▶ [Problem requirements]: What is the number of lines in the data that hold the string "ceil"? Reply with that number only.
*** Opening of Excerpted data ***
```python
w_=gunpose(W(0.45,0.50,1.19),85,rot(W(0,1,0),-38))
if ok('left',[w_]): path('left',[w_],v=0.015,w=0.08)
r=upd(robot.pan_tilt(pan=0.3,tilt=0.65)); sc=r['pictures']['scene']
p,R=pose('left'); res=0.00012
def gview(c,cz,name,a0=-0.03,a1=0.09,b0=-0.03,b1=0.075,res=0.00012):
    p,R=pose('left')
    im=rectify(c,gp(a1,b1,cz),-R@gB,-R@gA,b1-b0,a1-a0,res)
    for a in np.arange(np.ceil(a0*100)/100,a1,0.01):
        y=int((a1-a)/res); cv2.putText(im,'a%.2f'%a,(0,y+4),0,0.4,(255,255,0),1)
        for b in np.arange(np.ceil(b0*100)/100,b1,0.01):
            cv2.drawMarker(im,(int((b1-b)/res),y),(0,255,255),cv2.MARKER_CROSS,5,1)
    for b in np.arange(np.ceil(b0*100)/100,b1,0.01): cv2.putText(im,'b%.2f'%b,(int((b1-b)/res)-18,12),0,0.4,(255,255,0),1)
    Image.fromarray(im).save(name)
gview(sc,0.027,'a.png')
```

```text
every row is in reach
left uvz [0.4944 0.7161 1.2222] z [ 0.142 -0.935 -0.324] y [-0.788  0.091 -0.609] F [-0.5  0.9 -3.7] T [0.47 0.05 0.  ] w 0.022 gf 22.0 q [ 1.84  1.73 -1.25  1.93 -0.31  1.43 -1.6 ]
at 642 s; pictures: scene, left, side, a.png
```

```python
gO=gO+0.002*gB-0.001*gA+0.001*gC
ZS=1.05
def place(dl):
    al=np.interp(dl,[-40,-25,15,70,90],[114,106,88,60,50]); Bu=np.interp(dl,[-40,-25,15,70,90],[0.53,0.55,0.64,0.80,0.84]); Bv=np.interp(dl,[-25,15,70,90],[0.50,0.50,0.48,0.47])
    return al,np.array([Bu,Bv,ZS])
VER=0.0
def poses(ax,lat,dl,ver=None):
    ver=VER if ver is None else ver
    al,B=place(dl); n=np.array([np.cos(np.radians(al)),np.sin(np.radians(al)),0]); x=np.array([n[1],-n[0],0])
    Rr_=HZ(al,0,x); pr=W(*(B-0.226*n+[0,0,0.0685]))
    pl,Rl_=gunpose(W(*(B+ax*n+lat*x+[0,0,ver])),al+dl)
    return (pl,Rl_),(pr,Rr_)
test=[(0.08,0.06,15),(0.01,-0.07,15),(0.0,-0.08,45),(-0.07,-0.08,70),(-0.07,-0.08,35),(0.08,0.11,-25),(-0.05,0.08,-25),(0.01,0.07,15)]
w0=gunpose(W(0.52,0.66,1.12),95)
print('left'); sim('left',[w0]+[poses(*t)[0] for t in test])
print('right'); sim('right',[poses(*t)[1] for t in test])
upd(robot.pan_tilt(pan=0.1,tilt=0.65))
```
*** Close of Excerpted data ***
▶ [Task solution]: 3